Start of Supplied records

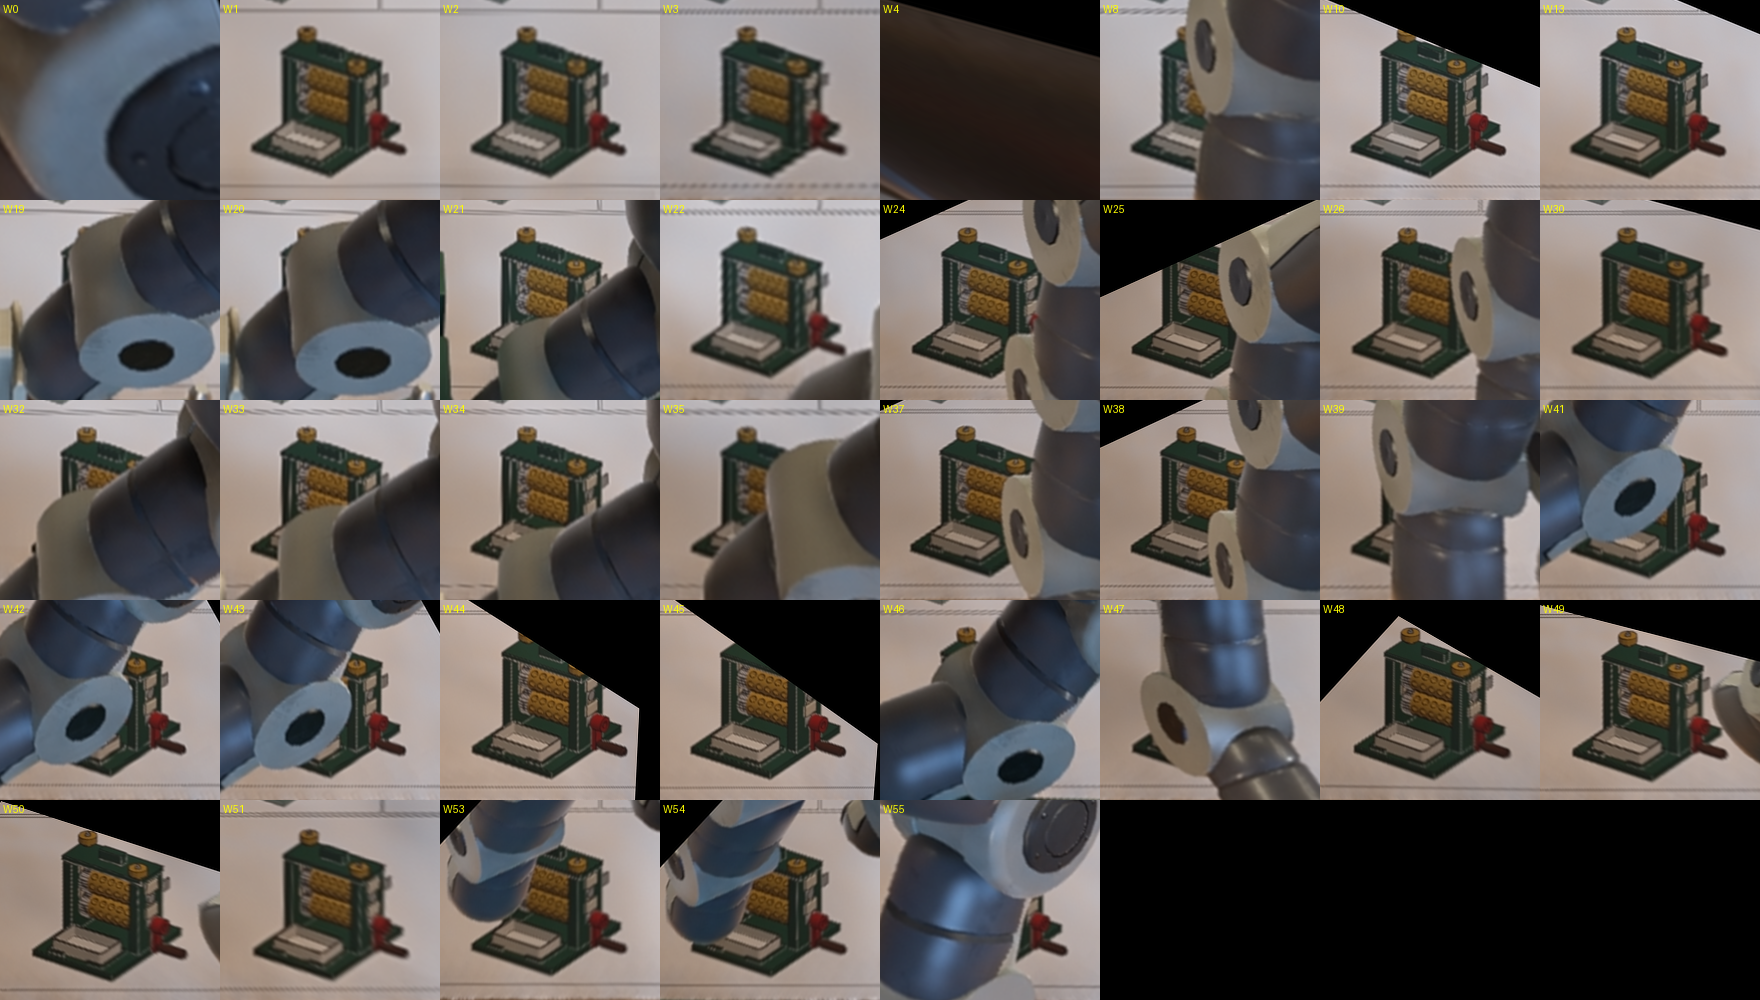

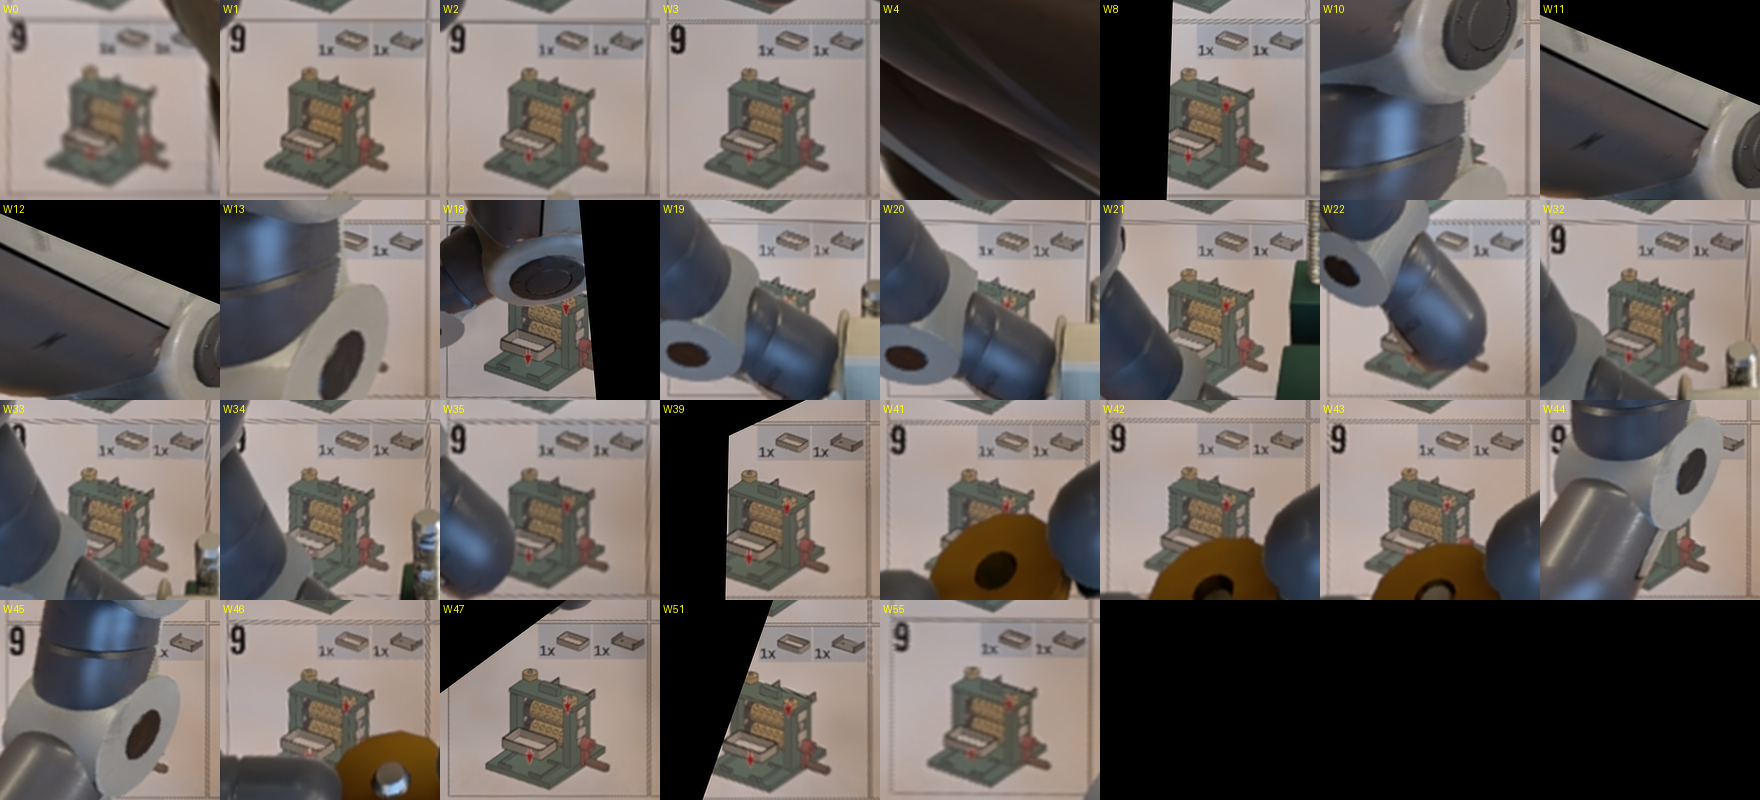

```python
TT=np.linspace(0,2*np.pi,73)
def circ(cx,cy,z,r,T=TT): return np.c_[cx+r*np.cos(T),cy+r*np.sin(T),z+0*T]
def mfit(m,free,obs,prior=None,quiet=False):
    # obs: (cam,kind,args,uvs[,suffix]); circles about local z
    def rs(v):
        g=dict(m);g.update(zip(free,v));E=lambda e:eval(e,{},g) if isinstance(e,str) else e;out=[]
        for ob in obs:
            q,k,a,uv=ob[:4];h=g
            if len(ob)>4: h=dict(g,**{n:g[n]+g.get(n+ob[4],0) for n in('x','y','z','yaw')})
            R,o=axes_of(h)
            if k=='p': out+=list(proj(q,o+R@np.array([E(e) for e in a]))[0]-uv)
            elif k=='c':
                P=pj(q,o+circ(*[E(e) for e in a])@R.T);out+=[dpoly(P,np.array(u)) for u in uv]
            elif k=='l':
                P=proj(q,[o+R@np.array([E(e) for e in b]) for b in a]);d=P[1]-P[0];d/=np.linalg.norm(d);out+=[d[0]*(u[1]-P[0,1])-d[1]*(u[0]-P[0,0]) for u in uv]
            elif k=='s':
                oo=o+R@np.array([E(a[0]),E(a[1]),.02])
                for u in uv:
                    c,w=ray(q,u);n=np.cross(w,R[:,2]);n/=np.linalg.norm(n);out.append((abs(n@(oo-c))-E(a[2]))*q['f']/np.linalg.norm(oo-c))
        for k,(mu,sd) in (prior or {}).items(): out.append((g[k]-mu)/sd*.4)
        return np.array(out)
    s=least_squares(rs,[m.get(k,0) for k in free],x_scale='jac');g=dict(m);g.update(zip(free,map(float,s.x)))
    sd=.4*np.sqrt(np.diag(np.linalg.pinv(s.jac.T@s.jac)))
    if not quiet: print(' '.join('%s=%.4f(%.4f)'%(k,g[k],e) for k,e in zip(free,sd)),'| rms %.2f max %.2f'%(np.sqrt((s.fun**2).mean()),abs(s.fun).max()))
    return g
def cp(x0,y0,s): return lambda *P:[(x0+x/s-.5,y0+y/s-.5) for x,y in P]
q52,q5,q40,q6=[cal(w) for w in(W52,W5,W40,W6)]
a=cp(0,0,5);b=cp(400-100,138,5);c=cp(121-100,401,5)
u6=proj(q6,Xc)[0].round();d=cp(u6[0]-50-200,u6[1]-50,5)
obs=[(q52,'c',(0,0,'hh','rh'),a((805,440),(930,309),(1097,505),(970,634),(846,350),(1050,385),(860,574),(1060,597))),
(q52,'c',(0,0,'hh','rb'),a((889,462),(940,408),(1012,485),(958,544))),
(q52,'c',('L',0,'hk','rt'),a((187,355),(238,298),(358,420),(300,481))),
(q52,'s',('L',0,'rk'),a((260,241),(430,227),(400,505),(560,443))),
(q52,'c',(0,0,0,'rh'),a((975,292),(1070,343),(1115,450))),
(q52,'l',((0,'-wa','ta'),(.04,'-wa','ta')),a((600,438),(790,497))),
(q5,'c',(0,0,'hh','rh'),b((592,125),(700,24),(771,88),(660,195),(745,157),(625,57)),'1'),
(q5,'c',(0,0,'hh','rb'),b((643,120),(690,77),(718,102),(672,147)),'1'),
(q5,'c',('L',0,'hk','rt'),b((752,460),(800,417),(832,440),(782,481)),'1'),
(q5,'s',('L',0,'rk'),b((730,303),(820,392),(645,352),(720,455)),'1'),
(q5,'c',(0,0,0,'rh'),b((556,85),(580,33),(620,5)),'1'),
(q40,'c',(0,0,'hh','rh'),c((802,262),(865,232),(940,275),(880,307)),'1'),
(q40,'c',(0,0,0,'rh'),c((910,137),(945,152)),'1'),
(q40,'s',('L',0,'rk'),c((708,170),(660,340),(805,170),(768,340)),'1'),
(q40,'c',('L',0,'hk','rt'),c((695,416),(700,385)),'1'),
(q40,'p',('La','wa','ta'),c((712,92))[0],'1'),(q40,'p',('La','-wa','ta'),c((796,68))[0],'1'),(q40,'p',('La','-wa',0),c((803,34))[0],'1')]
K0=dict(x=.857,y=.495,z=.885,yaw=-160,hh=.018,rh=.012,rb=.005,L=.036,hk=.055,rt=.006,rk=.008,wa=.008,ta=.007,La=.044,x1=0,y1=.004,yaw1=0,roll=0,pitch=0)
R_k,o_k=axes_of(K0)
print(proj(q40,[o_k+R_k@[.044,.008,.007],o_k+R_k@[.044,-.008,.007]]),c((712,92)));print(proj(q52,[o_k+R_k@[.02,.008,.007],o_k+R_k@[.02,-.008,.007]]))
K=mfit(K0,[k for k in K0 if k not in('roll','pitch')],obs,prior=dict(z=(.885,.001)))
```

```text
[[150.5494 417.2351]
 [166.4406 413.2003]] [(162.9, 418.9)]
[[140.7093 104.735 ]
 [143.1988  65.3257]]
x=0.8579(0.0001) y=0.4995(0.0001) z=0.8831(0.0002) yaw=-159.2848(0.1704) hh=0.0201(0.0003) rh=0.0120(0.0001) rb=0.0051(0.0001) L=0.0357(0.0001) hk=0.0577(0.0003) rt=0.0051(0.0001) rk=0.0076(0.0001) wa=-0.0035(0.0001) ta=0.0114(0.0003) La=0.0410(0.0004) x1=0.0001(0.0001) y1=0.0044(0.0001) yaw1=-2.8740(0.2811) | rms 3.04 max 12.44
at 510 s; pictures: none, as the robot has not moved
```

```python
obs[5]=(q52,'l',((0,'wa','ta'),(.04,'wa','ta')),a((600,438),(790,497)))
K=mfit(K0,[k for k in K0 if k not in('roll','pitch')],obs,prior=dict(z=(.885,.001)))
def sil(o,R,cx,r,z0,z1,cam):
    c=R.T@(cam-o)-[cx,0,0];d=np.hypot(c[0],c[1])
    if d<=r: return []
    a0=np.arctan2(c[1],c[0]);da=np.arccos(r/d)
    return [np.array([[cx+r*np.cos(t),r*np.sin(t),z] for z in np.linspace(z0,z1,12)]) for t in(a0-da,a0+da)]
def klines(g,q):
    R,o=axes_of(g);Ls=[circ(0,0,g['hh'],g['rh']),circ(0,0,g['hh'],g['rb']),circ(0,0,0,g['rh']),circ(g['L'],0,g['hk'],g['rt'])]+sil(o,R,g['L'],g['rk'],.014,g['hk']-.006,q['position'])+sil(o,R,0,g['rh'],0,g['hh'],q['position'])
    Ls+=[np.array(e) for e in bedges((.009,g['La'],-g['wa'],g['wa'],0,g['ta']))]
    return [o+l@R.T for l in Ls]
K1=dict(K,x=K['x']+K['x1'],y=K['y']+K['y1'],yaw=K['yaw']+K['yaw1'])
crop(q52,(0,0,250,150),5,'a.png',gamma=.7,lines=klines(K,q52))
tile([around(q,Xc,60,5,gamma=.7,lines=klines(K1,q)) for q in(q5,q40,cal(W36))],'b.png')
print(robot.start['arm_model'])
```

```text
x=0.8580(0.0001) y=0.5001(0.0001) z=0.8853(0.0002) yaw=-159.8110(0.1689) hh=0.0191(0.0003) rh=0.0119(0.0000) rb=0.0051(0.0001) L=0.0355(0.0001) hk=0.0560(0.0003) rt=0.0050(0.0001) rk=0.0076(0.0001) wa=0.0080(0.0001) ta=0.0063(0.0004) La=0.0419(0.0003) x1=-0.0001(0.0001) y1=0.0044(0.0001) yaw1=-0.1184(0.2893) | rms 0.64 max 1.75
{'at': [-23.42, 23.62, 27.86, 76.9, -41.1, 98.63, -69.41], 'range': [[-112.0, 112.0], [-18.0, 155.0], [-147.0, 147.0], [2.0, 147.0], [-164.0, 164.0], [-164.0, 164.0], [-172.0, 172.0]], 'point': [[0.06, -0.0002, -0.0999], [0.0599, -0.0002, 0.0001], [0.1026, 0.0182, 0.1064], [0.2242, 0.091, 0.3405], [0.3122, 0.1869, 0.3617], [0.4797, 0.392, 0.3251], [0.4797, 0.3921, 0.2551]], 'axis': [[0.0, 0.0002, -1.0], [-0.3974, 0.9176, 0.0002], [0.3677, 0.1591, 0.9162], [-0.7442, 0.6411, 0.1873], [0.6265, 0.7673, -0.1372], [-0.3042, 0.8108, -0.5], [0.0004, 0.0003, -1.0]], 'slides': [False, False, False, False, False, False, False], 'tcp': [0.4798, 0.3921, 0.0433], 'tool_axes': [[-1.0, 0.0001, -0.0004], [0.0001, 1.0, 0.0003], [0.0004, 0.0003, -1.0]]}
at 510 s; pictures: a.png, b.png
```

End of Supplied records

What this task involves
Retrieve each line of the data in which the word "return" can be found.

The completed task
def circ(cx,cy,z,r,T=TT): return np.c_[cx+r*np.cos(T),cy+r*np.sin(T),z+0*T]
        return np.array(out)
    return g
def cp(x0,y0,s): return lambda *P:[(x0+x/s-.5,y0+y/s-.5) for x,y in P]
    if d<=r: return []
    return [np.array([[cx+r*np.cos(t),r*np.sin(t),z] for z in np.linspace(z0,z1,12)]) for t in(a0-da,a0+da)]
    return [o+l@R.T for l in Ls]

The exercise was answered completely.